Papa Clemente I, generalmente noto come Clemente di Roma, o Clemente Romano (ca. 96), fu uno dei Padri Apostolici, e nella lista dei Papi occupa il terzo o il quarto posto, prima o dopo Papa Anacleto. Non ci sono basi per identificarlo con Clemente dei Filippesi. Potrebbe essere stato un liberto di T. Flavio Clemente, che fu console con suo cugino, l'Imperatore Domiziano, nel 95. Una tradizione del IX secolo dice che venne martirizzato in Crimea nel 102; autorità precedenti dissero che era morto per cause naturali. Viene commemorato il 23 novembre.

In Il pastore di Hermas (Visioni II. 4. 3) viene fatta menzione di un Clemente il cui ufficio è di comunicare con altre chiese, e questa funzione ben si accorda con ciò che troviamo nella lettera alla chiesa di Corinto, per la quale Clemente è noto. Mentre si deve stare attenti ad applicare concetti posteriori al titolo di "vescovo" come venne applicato a Clemente, non c'è motivo di dubitare che fu una delle principali personalità della comunità cristiana a Roma, dove fin dai tempi di Paolo le varie congregazioni (Romani, cap.16) erano state unite in una chiesa officiata da presbiteri e diaconi (1 Clem. 40-42).

Questa lettera, nota come 1 Clemente, venne generata da una disputa nella chiesa di Corinto, che aveva portato all'espulsione di diversi presbiteri dal loro ufficio.
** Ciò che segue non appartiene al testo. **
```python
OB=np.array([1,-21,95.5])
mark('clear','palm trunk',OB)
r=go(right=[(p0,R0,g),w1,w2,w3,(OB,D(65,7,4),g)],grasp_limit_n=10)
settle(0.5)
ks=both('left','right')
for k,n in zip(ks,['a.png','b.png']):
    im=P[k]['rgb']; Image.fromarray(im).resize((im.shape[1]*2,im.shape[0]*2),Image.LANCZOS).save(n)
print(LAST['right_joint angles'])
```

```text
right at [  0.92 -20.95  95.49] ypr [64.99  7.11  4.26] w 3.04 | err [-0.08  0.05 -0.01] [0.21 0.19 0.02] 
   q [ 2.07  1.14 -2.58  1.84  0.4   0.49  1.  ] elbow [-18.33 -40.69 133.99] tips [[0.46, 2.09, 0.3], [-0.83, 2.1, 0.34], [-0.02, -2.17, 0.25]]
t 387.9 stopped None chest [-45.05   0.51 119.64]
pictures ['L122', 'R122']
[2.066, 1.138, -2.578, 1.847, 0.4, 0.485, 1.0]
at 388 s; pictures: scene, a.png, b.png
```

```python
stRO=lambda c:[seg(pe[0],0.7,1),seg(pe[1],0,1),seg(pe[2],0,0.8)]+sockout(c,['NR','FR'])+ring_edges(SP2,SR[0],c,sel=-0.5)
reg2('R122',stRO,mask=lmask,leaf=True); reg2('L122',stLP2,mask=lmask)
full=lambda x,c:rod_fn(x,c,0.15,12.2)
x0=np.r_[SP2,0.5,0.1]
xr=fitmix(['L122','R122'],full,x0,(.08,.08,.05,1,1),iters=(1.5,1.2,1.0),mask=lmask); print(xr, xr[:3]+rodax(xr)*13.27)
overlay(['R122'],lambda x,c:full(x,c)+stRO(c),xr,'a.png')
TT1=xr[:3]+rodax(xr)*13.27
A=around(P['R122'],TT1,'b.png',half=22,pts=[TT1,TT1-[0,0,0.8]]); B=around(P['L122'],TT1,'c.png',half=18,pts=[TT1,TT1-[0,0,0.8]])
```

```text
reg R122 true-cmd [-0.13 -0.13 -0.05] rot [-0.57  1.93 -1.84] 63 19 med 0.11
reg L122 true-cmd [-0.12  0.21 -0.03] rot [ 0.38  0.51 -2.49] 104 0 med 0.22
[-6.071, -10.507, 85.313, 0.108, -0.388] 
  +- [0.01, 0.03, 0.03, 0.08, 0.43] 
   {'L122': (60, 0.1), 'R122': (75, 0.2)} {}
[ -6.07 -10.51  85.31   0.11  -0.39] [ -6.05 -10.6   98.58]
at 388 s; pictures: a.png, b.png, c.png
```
La lettera non contiene il nome di Clemente, ma è intestata dalla Chiesa di Dio che alberga a Roma alla Chiesa di Dio che alberga a Corinto. Ma non c'è motivo di dubitare la tradizione universale che la ascrive a Clemente, o la data generalmente accettata, ca. 96. Nessuna pretesa viene fatta dalla Chiesa Romana di interferire sulle basi di un rango superiore; ancora è degno di nota che nei primi documenti al di fuori del canone che possiamo datare con sicurezza, la chiesa della città imperiale si fa avanti come pacificatrice per comporre i problemi di una chiesa in Grecia. Nulla si sa delle cause del malcontento; nessuna offesa morale viene addossata ai presbiteri, e la loro dimissione viene vista da Clemente come dispotica e ingiustificabile, e come una rivolta dei membri più giovani della comunità contro i vecchi.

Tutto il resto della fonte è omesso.